Вот что мне нравится в экосистеме MCP: вы создаёте сервер один раз, и он работает везде. VS Code, Visual Studio, Cursor, ChatGPT — каждый MCP-клиент может обнаруживать и использовать ваши инструменты. Теперь Microsoft добавляет ещё одного потребителя в этот список: агенты Foundry.
Лили Ма из команды Azure SDK опубликовала практическое руководство по подключению MCP-серверов на Azure Functions к агентам Microsoft Foundry. Если у вас уже есть MCP-сервер, это чистая добавленная ценность — никакой перестройки не требуется.
Почему эта комбинация имеет смысл
Azure Functions даёт вам масштабируемую инфраструктуру, встроенную аутентификацию и бессерверную тарификацию для хостинга MCP-серверов. Microsoft Foundry даёт вам AI-агентов, которые могут рассуждать, планировать и выполнять действия. Соединение этих двух означает, что ваши пользовательские инструменты — запросы к базе данных, вызовы бизнес-API, выполнение логики валидации — становятся возможностями, которые корпоративные AI-агенты могут автономно обнаруживать и использовать.

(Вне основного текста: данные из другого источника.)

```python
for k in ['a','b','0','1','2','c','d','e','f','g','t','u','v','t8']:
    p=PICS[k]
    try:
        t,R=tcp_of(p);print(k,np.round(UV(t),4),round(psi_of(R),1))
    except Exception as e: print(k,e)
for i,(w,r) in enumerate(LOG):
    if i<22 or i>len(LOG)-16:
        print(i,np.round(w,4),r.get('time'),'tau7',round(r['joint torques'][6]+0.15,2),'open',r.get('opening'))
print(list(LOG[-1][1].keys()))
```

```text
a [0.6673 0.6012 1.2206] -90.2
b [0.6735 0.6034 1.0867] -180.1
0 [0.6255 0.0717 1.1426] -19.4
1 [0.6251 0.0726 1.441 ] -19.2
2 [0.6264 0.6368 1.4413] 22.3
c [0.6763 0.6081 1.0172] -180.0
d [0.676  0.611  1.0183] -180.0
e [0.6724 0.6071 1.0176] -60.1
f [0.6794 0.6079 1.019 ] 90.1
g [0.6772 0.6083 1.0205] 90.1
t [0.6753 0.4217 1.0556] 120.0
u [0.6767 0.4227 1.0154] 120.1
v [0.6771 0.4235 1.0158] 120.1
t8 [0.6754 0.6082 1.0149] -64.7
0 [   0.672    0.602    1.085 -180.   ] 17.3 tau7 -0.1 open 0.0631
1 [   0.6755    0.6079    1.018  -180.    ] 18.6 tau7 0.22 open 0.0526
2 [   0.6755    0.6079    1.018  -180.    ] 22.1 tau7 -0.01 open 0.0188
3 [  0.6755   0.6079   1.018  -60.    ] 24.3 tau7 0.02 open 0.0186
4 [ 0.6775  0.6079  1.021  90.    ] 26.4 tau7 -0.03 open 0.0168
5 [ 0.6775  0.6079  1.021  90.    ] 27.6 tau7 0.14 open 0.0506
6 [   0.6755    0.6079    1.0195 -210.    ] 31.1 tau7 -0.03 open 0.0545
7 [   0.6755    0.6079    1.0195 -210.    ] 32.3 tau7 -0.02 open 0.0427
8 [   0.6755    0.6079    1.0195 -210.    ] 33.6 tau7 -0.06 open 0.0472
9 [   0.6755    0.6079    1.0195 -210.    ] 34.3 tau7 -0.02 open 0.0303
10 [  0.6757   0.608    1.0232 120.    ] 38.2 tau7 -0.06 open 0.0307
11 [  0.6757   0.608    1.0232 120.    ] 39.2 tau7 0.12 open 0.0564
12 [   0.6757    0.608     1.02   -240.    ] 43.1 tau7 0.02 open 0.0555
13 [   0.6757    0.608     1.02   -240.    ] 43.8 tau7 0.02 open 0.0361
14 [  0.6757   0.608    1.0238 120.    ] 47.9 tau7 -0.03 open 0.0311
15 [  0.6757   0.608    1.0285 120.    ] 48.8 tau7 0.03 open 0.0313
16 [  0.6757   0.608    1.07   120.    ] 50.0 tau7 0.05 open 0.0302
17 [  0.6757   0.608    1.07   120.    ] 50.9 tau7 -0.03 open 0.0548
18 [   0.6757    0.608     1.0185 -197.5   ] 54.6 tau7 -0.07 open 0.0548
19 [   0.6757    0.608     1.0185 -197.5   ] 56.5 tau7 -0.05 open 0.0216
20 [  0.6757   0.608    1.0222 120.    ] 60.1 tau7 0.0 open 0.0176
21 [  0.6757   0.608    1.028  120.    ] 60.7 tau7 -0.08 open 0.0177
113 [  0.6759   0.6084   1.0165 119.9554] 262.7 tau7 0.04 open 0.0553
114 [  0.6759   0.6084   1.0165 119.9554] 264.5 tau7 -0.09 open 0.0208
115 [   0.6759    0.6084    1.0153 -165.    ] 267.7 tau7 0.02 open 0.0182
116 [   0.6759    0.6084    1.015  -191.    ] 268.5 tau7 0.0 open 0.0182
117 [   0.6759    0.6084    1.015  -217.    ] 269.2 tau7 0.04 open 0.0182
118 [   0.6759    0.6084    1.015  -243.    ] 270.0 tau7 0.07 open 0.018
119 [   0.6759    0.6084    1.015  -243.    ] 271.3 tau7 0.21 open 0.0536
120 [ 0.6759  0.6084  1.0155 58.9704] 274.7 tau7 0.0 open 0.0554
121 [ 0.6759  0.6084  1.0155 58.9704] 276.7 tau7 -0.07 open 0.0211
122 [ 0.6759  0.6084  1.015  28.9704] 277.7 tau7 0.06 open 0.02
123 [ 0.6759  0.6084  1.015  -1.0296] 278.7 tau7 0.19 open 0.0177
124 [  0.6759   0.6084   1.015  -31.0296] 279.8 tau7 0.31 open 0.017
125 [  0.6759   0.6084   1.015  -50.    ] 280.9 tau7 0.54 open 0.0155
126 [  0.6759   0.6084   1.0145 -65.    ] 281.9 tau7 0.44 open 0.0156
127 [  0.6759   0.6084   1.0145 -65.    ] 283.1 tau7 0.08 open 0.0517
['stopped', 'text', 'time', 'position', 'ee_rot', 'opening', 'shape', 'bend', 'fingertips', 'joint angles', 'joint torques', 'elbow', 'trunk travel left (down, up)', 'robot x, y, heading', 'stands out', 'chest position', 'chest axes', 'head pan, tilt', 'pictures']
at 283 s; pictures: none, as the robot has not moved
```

Ключевой момент: ваш MCP-сервер остаётся прежним. Вы просто добавляете Foundry как ещё одного потребителя. Те же инструменты, которые работают в вашей конфигурации VS Code, теперь обеспечивают работу AI-агента, с которым взаимодействуют ваша команда или клиенты.
Варианты аутентификации
Здесь статья действительно приносит пользу. Четыре метода аутентификации в зависимости от вашего сценария:
| Метод | Сценарий |
|---|---|
| На основе ключей (по умолчанию) | Разработка или серверы без аутентификации Entra |
| Microsoft Entra | Продакшн с управляемыми удостоверениями |
| Проброс OAuth-удостоверений | Продакшн, где каждый пользователь аутентифицируется отдельно |
| Без аутентификации | Разработка/тестирование или только публичные данные |
Для продакшна рекомендуется Microsoft Entra с идентификацией агента. Проброс OAuth-удостоверений — для случаев, когда важен контекст пользователя: агент предлагает пользователям войти, и каждый запрос несёт собственный токен пользователя.
Настройка
Общий поток:
- Разверните MCP-сервер на Azure Functions — доступны примеры для .NET, Python, TypeScript и Java
- Включите встроенную MCP-аутентификацию на вашем function app
- Получите URL эндпоинта —
https://<FUNCTION_APP_NAME>.azurewebsites.net/runtime/webhooks/mcp - Добавьте MCP-сервер как инструмент в Foundry — перейдите к агенту в портале, добавьте новый MCP-инструмент, укажите эндпоинт и учётные данные
Затем протестируйте в песочнице Agent Builder, отправив запрос, который активирует один из ваших инструментов.
Моё мнение
История компонуемости здесь становится по-настоящему сильной. Создайте MCP-сервер один раз на .NET (или Python, TypeScript, Java), разверните на Azure Functions, и каждый MCP-совместимый клиент может его использовать — инструменты для кодирования, чат-приложения, а теперь и корпоративные AI-агенты. Это паттерн «напиши один раз, используй везде», который действительно работает.
Для .NET-разработчиков конкретно, расширение MCP для Azure Functions делает это простым. Вы определяете инструменты как Azure Functions, развёртываете — и у вас есть MCP-сервер продакшн-уровня со всей безопасностью и масштабированием, которые предоставляет Azure Functions.
Подводя итоги
Если у вас есть MCP-инструменты на Azure Functions, подключение к агентам Foundry — быстрый выигрыш: ваши пользовательские инструменты становятся корпоративными AI-возможностями с правильной аутентификацией и без изменений кода на сервере.
Прочитайте полное руководство для пошаговых инструкций по каждому методу аутентификации и ознакомьтесь с подробной документацией для продакшн-настроек.